So apparently the folk at the vehicle inspection garage have decided that the Austin FX4 Black Cab that is luxuriating in my garage is safe to drive on the road. Yippee!
I was a little terrified letting the young tester chap drive it 100 yards to the inspection bay. Partly because it terrified me to drive the car the first time, and I was once a full-time professional driver. Yes, it’s true, I used to deliver cars to auction for a used car dealership as a teen. And the ones that get wholesaled (why not wholesold?) are not the ones you want to drive. Unless you’re a teenager.
So, like a mum dropping off little Herbert at his first visit to daycare, I went through all the switches, dials, knobs and shift pattern, and sent him on his way.
The journey back with my new 2012 inspection sticker was jubilant, though I mourned the loss of the 1986 inspection sticker that was so mercilessly discarded.
Jubilant until I got to the hill start at the corner of Airport and E 38.5th Street. An upward incline I had never really noticed before. Alas, my clutch was on its last legs, and though I made it into the stream of oncoming traffic and away to my neighborhood, the clutch and I were no longer on speaking terms. I took the opportunity to make a short video, in case my London Black Cab doesn’t see the light of day for a while.

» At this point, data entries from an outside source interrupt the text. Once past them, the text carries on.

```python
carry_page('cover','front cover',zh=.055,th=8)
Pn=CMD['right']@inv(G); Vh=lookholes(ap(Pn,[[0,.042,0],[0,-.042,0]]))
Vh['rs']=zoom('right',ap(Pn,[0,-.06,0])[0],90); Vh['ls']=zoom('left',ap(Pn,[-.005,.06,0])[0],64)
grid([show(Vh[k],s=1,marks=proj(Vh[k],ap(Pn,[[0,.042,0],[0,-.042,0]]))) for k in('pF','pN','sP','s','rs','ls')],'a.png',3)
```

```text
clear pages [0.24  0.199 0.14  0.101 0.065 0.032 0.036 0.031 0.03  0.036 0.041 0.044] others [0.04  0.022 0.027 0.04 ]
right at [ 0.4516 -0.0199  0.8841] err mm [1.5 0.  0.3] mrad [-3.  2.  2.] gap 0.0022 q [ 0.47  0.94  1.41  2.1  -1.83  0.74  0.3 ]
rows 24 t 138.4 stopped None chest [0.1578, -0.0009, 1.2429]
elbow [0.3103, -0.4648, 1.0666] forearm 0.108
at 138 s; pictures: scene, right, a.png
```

A few victory laps of the hood later, the clutch wouldn’t even acknowledge my presence when we were in the same elevator. This meant that the two foot ascent into my garage could only be accomplished by building up speed with a lap of my block first, eschewing the breaks as if I were a crazed juggernaut driver trying to squish a hysterical 1970’s lady in a station wagon.
So now the dilemma. Do I yank out the engine and replace the clutch myself, or do I get a mechanic to do it? A mechanic who at least knows where the clutch is, has all of the tools and doesn’t have another day job.
Or do I grit my teeth, take a few days off my so-called day job and splatter diesel and gunk all over my wife’s event-planning inventory in the garage of our urban neighborhood, cussing and skinning my knuckles in the name of learning the lost art of repairing cars that they don’t make any more, with methods that are no longer useful.
Or do I just put a few batteries in it and make it an electric minivan? Or just take a few more photos and sell it to someone else to figure out?